The trees and I are headed in the same direction: nowhere, but with dignity. Look what happens to the clouds. No fixed residence means no stable identity. To be a vagabond or vagrant is to become vague.
Even with the return of so-called standard time, it takes the sun until 7:36 to clear the ridgetop and strike me in my eye as I sit on the porch. This year it just so happens that the leaves are already down, except for the scarlet oaks that dot the ridge — a legacy of 19th-century forest fires.
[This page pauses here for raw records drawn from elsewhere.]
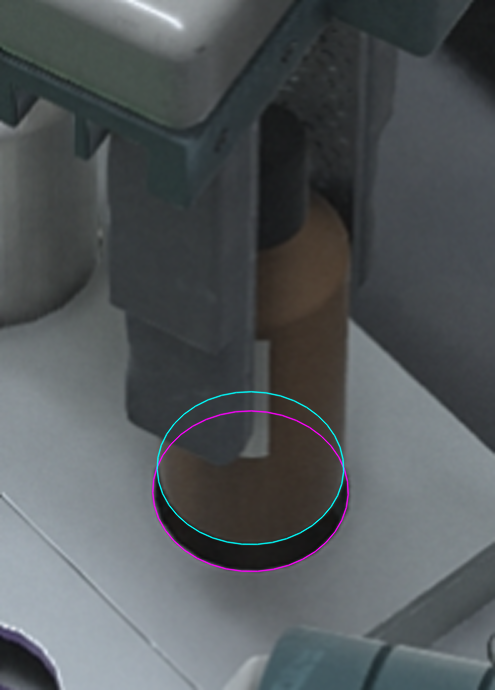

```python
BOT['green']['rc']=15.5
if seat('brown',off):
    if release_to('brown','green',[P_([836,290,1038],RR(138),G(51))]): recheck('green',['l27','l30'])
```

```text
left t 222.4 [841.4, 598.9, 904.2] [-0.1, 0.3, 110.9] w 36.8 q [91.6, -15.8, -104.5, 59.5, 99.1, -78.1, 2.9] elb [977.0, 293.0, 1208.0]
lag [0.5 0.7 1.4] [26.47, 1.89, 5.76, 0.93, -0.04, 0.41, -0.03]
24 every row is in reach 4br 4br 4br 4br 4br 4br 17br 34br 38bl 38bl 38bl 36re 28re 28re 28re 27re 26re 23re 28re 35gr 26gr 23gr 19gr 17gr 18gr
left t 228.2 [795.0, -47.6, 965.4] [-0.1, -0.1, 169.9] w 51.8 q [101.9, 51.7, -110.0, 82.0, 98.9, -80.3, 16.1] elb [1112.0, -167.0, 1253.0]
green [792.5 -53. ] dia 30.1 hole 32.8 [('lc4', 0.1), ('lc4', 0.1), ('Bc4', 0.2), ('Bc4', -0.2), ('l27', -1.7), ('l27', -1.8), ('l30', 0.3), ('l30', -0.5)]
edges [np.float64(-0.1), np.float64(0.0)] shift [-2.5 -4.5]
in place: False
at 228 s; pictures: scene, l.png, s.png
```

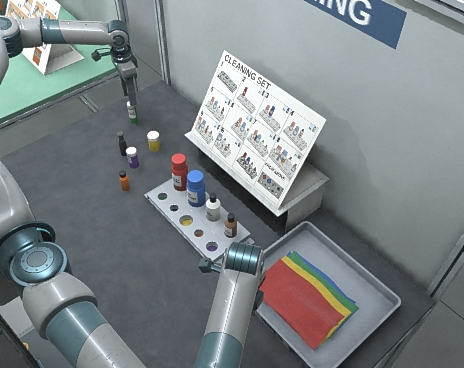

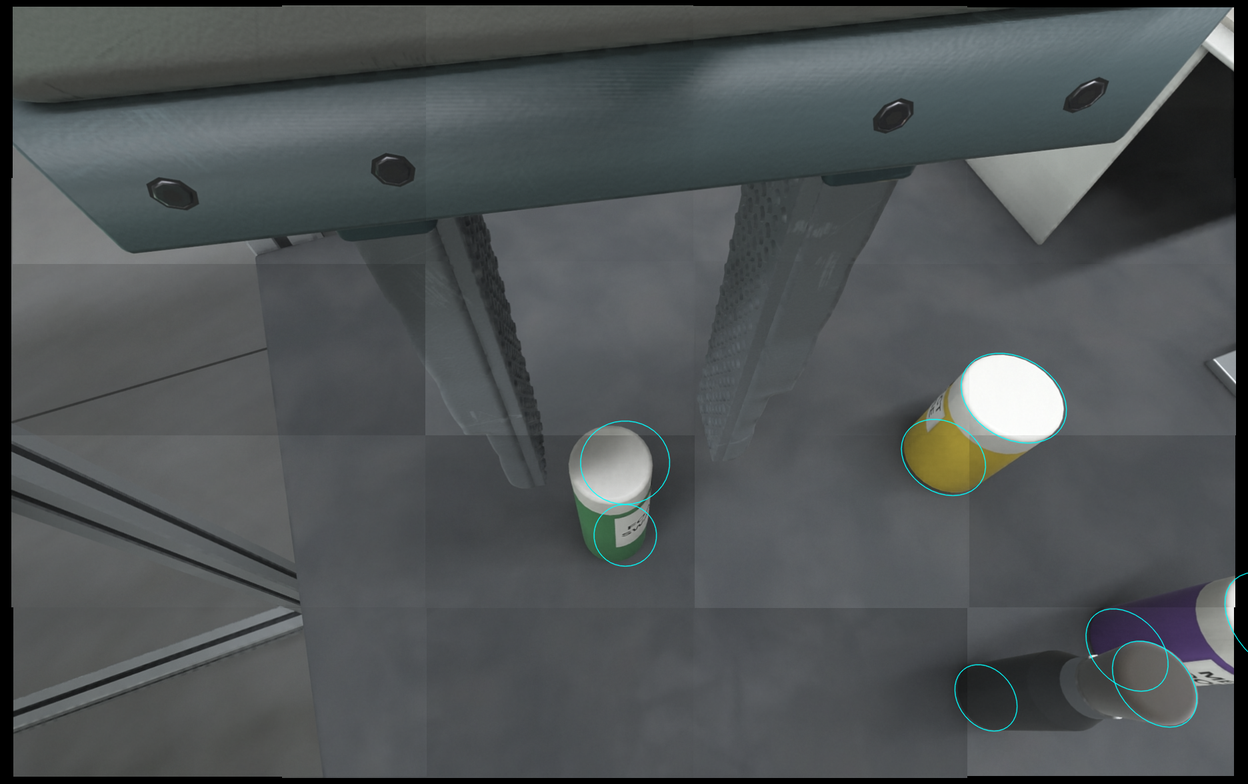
There’s a couple opposite the porch that still cling to their leaves, which are turning crimson in the sun. [Update three days later: the scarlet oaks are bare.]
this beetroot chai latte is actually not bad. i figured it would be horrific; that's why i ordered it. it's election day and i want my money back
— Dave Bonta (@morningporch) November 8, 2022
Night = enchantment, or what? Whenever I try to read my own work critically I hit a wall. And I feel this is a deep failing though i concede that it may also be a strength.
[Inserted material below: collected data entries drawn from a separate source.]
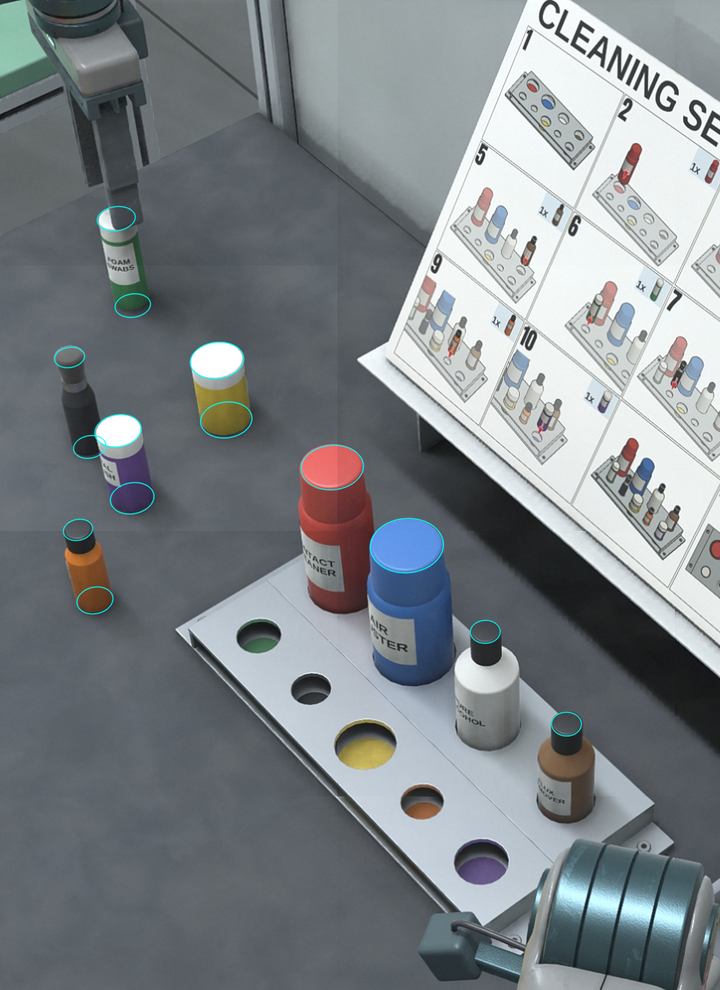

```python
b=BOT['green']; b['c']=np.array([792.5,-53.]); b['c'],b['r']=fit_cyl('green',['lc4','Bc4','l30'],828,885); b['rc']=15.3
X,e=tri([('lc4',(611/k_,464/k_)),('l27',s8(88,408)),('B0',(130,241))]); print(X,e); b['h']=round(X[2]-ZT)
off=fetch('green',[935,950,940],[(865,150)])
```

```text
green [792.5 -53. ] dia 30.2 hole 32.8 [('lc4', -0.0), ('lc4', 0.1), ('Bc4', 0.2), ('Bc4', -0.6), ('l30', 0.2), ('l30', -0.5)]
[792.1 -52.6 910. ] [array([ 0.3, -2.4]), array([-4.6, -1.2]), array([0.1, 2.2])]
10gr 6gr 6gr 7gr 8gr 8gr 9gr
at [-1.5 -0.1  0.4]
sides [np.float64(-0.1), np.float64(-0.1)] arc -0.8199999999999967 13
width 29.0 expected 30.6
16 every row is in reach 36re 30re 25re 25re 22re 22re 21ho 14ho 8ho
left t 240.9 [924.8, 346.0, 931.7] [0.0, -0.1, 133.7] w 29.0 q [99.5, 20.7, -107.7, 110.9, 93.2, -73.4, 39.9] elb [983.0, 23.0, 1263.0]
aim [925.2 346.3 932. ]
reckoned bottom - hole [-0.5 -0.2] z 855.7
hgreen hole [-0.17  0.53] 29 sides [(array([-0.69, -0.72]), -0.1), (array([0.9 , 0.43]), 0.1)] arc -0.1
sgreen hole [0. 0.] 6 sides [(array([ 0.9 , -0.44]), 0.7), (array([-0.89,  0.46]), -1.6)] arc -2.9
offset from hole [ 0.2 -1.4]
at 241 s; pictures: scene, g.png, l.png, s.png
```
Just running on pure instinct used to worry me. But now i figure it’s ok as long as the writing is clear. Ambiguous but clear. Like black cherry sap.
I need to remember my original childhood spirit animals, Bugs Bunny and Bucky Beaver. Later supplemented by Mad magazine’s What-Me-Worry Kid. What deep truths might they reveal about me? I mean i worry a lot. But i do still have an overbite. Well spotted, my former fellow five-year-olds.
Perhaps I need to remember why i decided never to have kids.
When I reach my favorite ridgetop seat, I find it’s already taken:
This katydid is clearly on its last legs. I can go sit somewhere else. It needs all the heat from that rock it can get. And then maybe it’ll have enough strength to climb back up the tree, though its leafy green camouflage won’t work anymore.
It seems wrong that katydids don’t turn color before they fall, poor flightless things.
Couplets like that are clearly just two-line haiku.
I am trying to get to a place ideologically where there’s no highbrow, middlebrow, or lowbrow anymore – just more refined and less refined approaches. For example, with forms of theater as disparate as WWE, Italian opera, and Japanese Noh, not to see one as inferior or superior to the others, just different arts for vastly different audiences. Basically I’m applying cultural relativism to the arts.
Working on a new videopoem for the first time in nearly a year. It’s been so long, I’ve forgotten many of my habits, which can’t hurt.